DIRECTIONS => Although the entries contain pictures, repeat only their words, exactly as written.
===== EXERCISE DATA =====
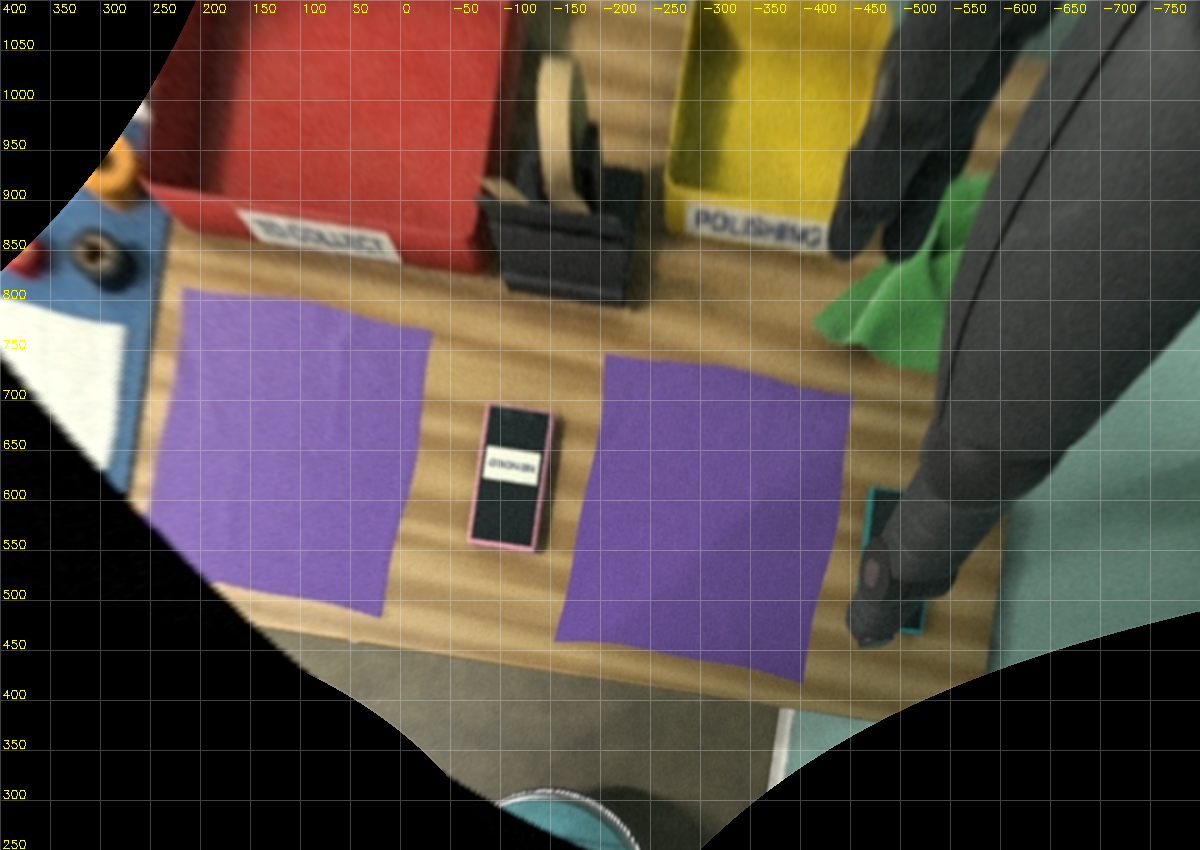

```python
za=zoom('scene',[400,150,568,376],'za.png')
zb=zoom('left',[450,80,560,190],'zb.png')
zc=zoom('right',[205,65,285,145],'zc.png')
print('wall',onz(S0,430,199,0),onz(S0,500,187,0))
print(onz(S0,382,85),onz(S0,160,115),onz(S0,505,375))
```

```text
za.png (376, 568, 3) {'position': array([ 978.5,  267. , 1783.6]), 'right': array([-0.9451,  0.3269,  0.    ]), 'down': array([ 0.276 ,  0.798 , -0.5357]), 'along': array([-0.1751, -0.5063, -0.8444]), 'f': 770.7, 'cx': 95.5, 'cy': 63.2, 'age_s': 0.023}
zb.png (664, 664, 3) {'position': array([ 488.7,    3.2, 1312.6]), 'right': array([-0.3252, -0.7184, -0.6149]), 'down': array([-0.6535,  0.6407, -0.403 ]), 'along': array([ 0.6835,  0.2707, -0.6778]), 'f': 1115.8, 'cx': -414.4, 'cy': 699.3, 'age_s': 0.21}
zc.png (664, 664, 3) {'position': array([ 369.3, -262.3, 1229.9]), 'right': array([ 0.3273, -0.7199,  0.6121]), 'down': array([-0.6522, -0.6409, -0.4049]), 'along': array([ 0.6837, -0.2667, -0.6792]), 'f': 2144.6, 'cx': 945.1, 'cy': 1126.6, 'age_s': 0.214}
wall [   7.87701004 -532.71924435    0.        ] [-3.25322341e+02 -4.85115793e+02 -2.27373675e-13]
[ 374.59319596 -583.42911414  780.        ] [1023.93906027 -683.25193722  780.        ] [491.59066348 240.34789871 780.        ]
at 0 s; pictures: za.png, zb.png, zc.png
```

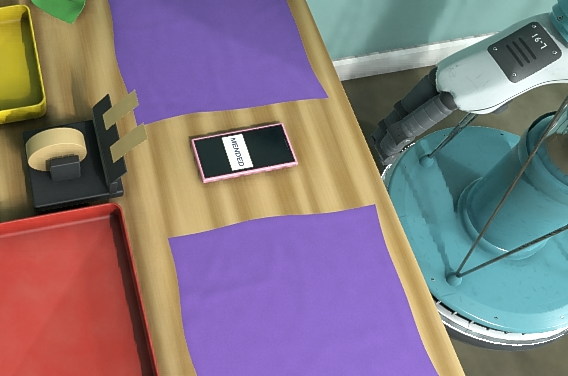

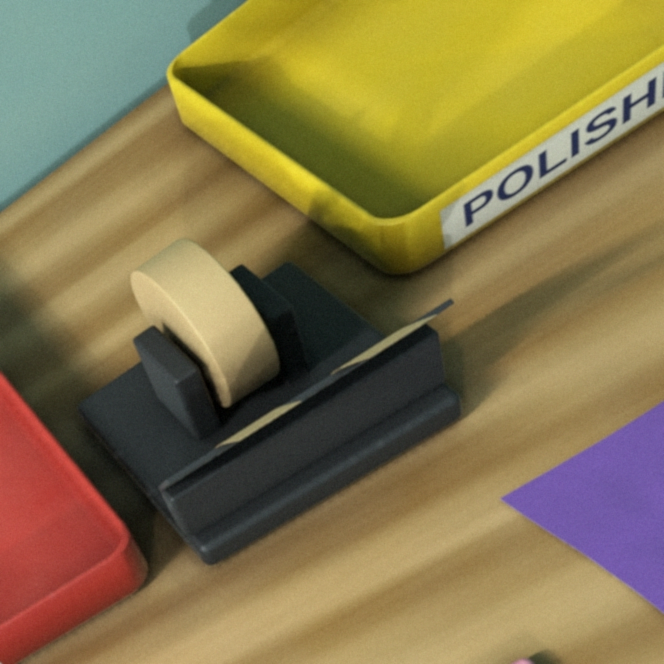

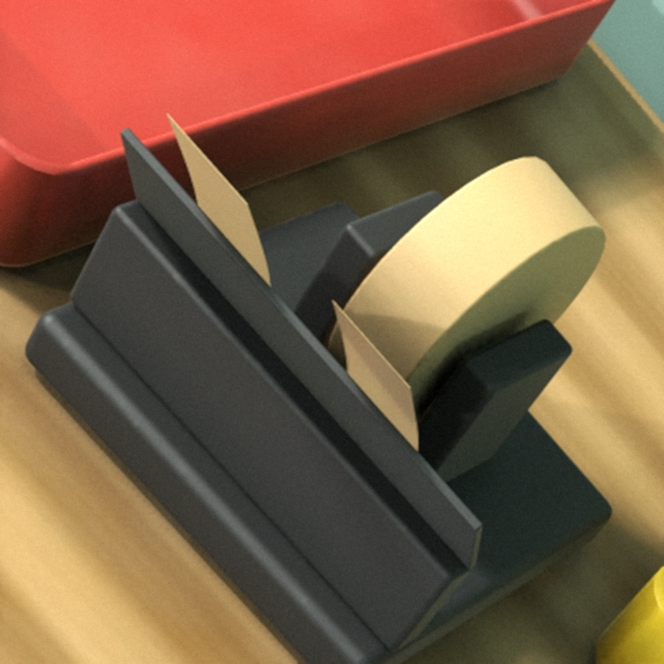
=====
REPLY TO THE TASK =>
```python
za=zoom('scene',[400,150,568,376],'za.png')
zb=zoom('left',[450,80,560,190],'zb.png')
zc=zoom('right',[205,65,285,145],'zc.png')
print('wall',onz(S0,430,199,0),onz(S0,500,187,0))
print(onz(S0,382,85),onz(S0,160,115),onz(S0,505,375))
```

```text
za.png (376, 568, 3) {'position': array([ 978.5,  267. , 1783.6]), 'right': array([-0.9451,  0.3269,  0.    ]), 'down': array([ 0.276 ,  0.798 , -0.5357]), 'along': array([-0.1751, -0.5063, -0.8444]), 'f': 770.7, 'cx': 95.5, 'cy': 63.2, 'age_s': 0.023}
zb.png (664, 664, 3) {'position': array([ 488.7,    3.2, 1312.6]), 'right': array([-0.3252, -0.7184, -0.6149]), 'down': array([-0.6535,  0.6407, -0.403 ]), 'along': array([ 0.6835,  0.2707, -0.6778]), 'f': 1115.8, 'cx': -414.4, 'cy': 699.3, 'age_s': 0.21}
zc.png (664, 664, 3) {'position': array([ 369.3, -262.3, 1229.9]), 'right': array([ 0.3273, -0.7199,  0.6121]), 'down': array([-0.6522, -0.6409, -0.4049]), 'along': array([ 0.6837, -0.2667, -0.6792]), 'f': 2144.6, 'cx': 945.1, 'cy': 1126.6, 'age_s': 0.214}
wall [   7.87701004 -532.71924435    0.        ] [-3.25322341e+02 -4.85115793e+02 -2.27373675e-13]
[ 374.59319596 -583.42911414  780.        ] [1023.93906027 -683.25193722  780.        ] [491.59066348 240.34789871 780.        ]
at 0 s; pictures: za.png, zb.png, zc.png
```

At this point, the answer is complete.